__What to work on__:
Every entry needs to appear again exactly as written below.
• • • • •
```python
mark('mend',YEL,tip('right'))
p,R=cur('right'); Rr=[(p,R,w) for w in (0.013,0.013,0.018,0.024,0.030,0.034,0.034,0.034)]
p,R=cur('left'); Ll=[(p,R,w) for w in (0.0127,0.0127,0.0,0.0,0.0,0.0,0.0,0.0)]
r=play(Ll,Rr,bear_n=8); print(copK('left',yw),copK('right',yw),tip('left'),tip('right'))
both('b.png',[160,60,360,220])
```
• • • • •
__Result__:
```python
mark('mend',YEL,tip('right'))
p,R=cur('right'); Rr=[(p,R,w) for w in (0.013,0.013,0.018,0.024,0.030,0.034,0.034,0.034)]
p,R=cur('left'); Ll=[(p,R,w) for w in (0.0127,0.0127,0.0,0.0,0.0,0.0,0.0,0.0)]
r=play(Ll,Rr,bear_n=8); print(copK('left',yw),copK('right',yw),tip('left'),tip('right'))
both('b.png',[160,60,360,220])
```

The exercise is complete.